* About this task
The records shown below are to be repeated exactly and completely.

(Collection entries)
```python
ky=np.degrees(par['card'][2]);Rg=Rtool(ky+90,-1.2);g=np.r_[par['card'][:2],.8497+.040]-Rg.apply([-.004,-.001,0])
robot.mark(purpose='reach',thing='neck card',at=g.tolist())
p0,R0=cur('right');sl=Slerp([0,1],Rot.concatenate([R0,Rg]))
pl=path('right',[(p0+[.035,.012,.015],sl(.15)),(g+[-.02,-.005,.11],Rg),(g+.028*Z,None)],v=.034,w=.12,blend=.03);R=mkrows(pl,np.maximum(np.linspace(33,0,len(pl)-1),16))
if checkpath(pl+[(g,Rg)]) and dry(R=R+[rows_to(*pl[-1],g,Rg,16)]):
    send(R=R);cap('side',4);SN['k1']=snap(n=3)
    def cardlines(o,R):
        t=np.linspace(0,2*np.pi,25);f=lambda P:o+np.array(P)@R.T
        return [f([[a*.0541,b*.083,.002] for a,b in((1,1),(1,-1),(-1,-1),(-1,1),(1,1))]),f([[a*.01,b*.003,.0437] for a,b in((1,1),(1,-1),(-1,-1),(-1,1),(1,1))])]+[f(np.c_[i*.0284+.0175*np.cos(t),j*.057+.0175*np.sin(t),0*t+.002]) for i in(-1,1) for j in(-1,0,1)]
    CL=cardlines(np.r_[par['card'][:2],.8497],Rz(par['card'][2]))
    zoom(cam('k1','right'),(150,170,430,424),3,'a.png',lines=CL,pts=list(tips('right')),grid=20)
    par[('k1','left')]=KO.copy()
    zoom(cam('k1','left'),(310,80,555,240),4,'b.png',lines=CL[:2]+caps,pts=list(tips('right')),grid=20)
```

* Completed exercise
```python
ky=np.degrees(par['card'][2]);Rg=Rtool(ky+90,-1.2);g=np.r_[par['card'][:2],.8497+.040]-Rg.apply([-.004,-.001,0])
robot.mark(purpose='reach',thing='neck card',at=g.tolist())
p0,R0=cur('right');sl=Slerp([0,1],Rot.concatenate([R0,Rg]))
pl=path('right',[(p0+[.035,.012,.015],sl(.15)),(g+[-.02,-.005,.11],Rg),(g+.028*Z,None)],v=.034,w=.12,blend=.03);R=mkrows(pl,np.maximum(np.linspace(33,0,len(pl)-1),16))
if checkpath(pl+[(g,Rg)]) and dry(R=R+[rows_to(*pl[-1],g,Rg,16)]):
    send(R=R);cap('side',4);SN['k1']=snap(n=3)
    def cardlines(o,R):
        t=np.linspace(0,2*np.pi,25);f=lambda P:o+np.array(P)@R.T
        return [f([[a*.0541,b*.083,.002] for a,b in((1,1),(1,-1),(-1,-1),(-1,1),(1,1))]),f([[a*.01,b*.003,.0437] for a,b in((1,1),(1,-1),(-1,-1),(-1,1),(1,1))])]+[f(np.c_[i*.0284+.0175*np.cos(t),j*.057+.0175*np.sin(t),0*t+.002]) for i in(-1,1) for j in(-1,0,1)]
    CL=cardlines(np.r_[par['card'][:2],.8497],Rz(par['card'][2]))
    zoom(cam('k1','right'),(150,170,430,424),3,'a.png',lines=CL,pts=list(tips('right')),grid=20)
    par[('k1','left')]=KO.copy()
    zoom(cam('k1','left'),(310,80,555,240),4,'b.png',lines=CL[:2]+caps,pts=list(tips('right')),grid=20)
```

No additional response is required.